ASTRO Presentation Highlights Genomic Research on Resistance to Radiation

Physicians who treat patients with cancer face a key challenge in determining which of those patients will benefit from radiation therapy or chemotherapy.

To aid these decisions, researchers increasingly turn to genomic medicine to identify mutations that can render a tumor immune to conventional treatment — and to develop targeted therapies that can overcome that resistance. Cleveland Clinic is engaged in an ambitious, large-scale effort to catalogue and target genetic alterations that confer resistance to radiation therapy.

A research team led by Mohamed Abazeed, MD, PhD, associate staff in the Department of Radiation Oncology and assistant professor of medicine, reported their findings September 15 and 16 in oral presentations at the annual meeting of the American Society for Radiation Oncology (ASTRO).

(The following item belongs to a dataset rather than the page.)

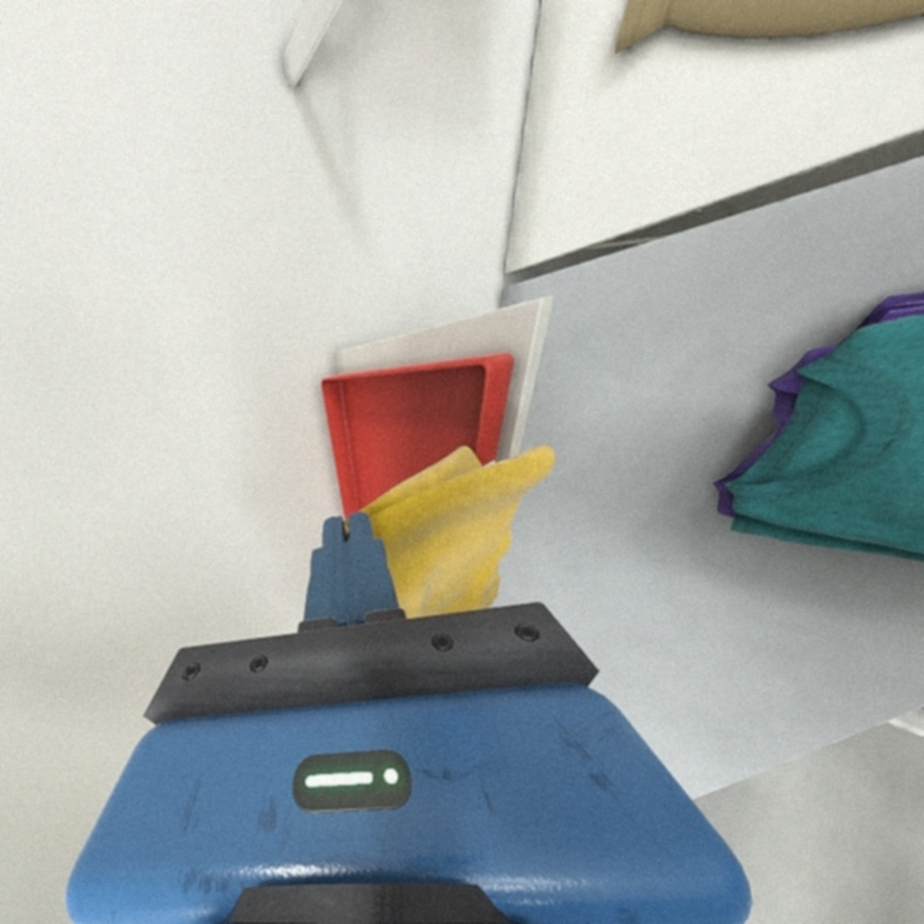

“Fundamentally, our group hunts for mutations and other alterations that represent the Achilles’ heel of cancers when used in combination with radiation,” says Dr. Abazeed. “We use high-throughput technology, computation, and a comprehensive target validation scheme, in an attempt to bring new molecular diagnostics into the clinic.”

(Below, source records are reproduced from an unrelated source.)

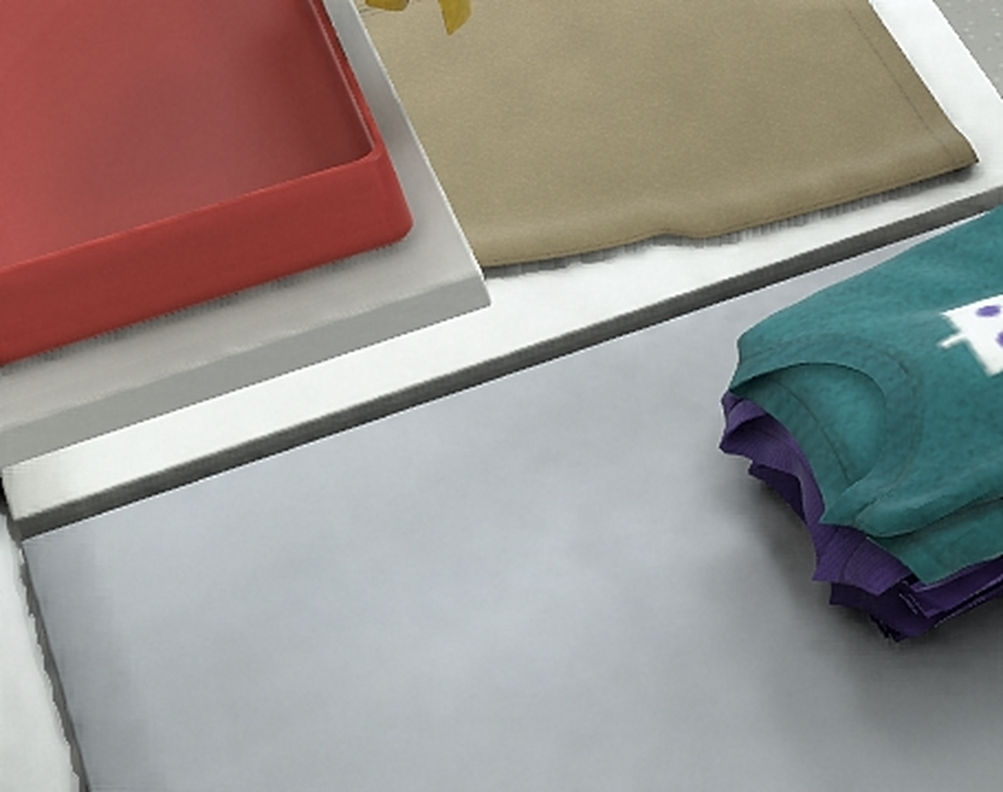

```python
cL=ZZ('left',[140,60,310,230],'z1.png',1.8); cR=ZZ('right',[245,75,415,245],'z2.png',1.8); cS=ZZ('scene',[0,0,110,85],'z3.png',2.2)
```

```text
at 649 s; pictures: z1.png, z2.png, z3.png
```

Dr. Abazeed’s team created a novel platform to test tumor samples for radiation response in vitro in a high-throughput assay. Results from the assay are informed by genomic data derived from tumor samples. This allows the researchers to compare the response to radiation between samples with mutations in individual genes and wild-type samples that lack mutations.

“It’s a way of identifying what we call cell autonomous (or intrinsic) predictors of radiation response: the genomic biomarkers that make some tumors sensitive or resistant to radiation,” Dr. Abazeed explains.

A Focus on Lung Cancer
With lung cancer as an initial focus, Dr. Abazeed’s group has identified two strong determinants of resistance to radiation: the NRF2 pathway, which is present in about 25 to 30 percent of patients with non-small cell lung cancer, and BRAF mutations, which are found in 7 percent of patients with adenocarcinoma of the lung.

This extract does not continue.